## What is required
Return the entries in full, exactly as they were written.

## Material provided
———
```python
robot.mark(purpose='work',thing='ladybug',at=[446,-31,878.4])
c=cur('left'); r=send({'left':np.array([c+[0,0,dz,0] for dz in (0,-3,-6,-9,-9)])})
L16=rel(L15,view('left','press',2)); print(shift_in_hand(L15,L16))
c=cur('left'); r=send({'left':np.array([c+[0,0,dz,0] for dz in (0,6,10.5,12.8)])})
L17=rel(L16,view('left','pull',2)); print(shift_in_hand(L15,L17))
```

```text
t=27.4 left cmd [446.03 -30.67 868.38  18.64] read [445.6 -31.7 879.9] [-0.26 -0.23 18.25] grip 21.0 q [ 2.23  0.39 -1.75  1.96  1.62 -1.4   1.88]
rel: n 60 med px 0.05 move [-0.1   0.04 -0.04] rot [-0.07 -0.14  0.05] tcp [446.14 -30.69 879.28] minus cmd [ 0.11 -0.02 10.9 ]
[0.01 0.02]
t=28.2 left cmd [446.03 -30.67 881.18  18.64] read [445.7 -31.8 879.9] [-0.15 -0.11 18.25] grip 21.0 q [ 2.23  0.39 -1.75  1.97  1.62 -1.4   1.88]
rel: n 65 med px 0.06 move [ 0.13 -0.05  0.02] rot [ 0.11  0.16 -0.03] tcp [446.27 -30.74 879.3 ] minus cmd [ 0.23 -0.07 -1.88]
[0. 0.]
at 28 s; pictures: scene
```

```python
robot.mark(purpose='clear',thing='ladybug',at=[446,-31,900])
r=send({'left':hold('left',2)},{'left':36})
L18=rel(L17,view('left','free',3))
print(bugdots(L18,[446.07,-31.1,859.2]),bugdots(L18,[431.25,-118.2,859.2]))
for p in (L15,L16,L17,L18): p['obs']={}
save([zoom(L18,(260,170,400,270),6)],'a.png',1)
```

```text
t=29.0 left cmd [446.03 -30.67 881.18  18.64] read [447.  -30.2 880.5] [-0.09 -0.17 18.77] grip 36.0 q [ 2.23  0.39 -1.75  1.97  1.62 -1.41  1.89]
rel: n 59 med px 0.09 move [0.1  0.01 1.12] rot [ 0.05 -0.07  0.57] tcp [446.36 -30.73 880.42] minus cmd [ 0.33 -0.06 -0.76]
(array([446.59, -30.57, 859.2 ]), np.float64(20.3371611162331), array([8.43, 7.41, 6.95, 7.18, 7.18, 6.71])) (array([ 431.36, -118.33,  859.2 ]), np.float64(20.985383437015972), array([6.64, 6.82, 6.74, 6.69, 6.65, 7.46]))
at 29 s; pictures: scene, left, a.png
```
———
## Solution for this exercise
```python
robot.mark(purpose='work',thing='ladybug',at=[446,-31,878.4])
c=cur('left'); r=send({'left':np.array([c+[0,0,dz,0] for dz in (0,-3,-6,-9,-9)])})
L16=rel(L15,view('left','press',2)); print(shift_in_hand(L15,L16))
c=cur('left'); r=send({'left':np.array([c+[0,0,dz,0] for dz in (0,6,10.5,12.8)])})
L17=rel(L16,view('left','pull',2)); print(shift_in_hand(L15,L17))
```

```text
t=27.4 left cmd [446.03 -30.67 868.38  18.64] read [445.6 -31.7 879.9] [-0.26 -0.23 18.25] grip 21.0 q [ 2.23  0.39 -1.75  1.96  1.62 -1.4   1.88]
rel: n 60 med px 0.05 move [-0.1   0.04 -0.04] rot [-0.07 -0.14  0.05] tcp [446.14 -30.69 879.28] minus cmd [ 0.11 -0.02 10.9 ]
[0.01 0.02]
t=28.2 left cmd [446.03 -30.67 881.18  18.64] read [445.7 -31.8 879.9] [-0.15 -0.11 18.25] grip 21.0 q [ 2.23  0.39 -1.75  1.97  1.62 -1.4   1.88]
rel: n 65 med px 0.06 move [ 0.13 -0.05  0.02] rot [ 0.11  0.16 -0.03] tcp [446.27 -30.74 879.3 ] minus cmd [ 0.23 -0.07 -1.88]
[0. 0.]
at 28 s; pictures: scene
```

```python
robot.mark(purpose='clear',thing='ladybug',at=[446,-31,900])
r=send({'left':hold('left',2)},{'left':36})
L18=rel(L17,view('left','free',3))
print(bugdots(L18,[446.07,-31.1,859.2]),bugdots(L18,[431.25,-118.2,859.2]))
for p in (L15,L16,L17,L18): p['obs']={}
save([zoom(L18,(260,170,400,270),6)],'a.png',1)
```

```text
t=29.0 left cmd [446.03 -30.67 881.18  18.64] read [447.  -30.2 880.5] [-0.09 -0.17 18.77] grip 36.0 q [ 2.23  0.39 -1.75  1.97  1.62 -1.41  1.89]
rel: n 59 med px 0.09 move [0.1  0.01 1.12] rot [ 0.05 -0.07  0.57] tcp [446.36 -30.73 880.42] minus cmd [ 0.33 -0.06 -0.76]
(array([446.59, -30.57, 859.2 ]), np.float64(20.3371611162331), array([8.43, 7.41, 6.95, 7.18, 7.18, 6.71])) (array([ 431.36, -118.33,  859.2 ]), np.float64(20.985383437015972), array([6.64, 6.82, 6.74, 6.69, 6.65, 7.46]))
at 29 s; pictures: scene, left, a.png
```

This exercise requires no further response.